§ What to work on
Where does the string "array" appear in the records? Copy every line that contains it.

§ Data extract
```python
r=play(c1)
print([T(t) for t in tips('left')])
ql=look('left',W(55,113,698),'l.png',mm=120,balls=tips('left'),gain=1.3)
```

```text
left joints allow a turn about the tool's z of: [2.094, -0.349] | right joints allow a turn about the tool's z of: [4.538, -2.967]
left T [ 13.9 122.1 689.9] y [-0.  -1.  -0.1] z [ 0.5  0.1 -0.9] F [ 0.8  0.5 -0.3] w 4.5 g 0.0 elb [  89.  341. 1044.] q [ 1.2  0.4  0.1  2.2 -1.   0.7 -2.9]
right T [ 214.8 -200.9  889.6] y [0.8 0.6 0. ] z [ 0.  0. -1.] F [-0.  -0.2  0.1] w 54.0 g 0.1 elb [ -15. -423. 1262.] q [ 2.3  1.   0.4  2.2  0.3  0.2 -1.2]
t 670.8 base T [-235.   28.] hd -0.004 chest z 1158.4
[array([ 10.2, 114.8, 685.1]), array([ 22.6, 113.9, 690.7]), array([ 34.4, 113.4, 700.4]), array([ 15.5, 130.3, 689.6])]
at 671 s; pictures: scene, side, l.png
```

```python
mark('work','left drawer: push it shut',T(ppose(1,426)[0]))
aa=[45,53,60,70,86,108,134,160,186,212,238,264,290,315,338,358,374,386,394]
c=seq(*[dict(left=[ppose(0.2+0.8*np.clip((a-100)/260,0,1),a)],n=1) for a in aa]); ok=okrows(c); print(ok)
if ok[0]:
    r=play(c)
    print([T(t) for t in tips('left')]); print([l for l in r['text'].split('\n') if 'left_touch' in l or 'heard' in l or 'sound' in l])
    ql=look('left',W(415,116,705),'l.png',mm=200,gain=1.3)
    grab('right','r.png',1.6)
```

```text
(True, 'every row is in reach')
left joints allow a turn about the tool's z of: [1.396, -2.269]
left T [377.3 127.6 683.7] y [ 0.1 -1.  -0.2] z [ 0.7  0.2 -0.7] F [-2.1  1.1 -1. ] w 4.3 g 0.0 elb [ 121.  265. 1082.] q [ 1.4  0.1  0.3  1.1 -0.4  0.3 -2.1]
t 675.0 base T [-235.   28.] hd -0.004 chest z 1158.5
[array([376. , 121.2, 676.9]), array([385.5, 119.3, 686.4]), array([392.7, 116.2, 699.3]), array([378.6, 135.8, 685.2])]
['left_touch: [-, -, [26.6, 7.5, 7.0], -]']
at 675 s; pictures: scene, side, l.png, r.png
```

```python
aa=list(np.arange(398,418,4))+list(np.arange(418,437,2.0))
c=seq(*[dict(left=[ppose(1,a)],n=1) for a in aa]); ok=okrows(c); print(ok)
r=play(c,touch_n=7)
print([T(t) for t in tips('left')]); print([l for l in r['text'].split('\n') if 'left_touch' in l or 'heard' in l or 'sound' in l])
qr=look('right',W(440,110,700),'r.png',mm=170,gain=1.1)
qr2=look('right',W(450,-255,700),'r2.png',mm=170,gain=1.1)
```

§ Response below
[array([ 10.2, 114.8, 685.1]), array([ 22.6, 113.9, 690.7]), array([ 34.4, 113.4, 700.4]), array([ 15.5, 130.3, 689.6])]
[array([376. , 121.2, 676.9]), array([385.5, 119.3, 686.4]), array([392.7, 116.2, 699.3]), array([378.6, 135.8, 685.2])]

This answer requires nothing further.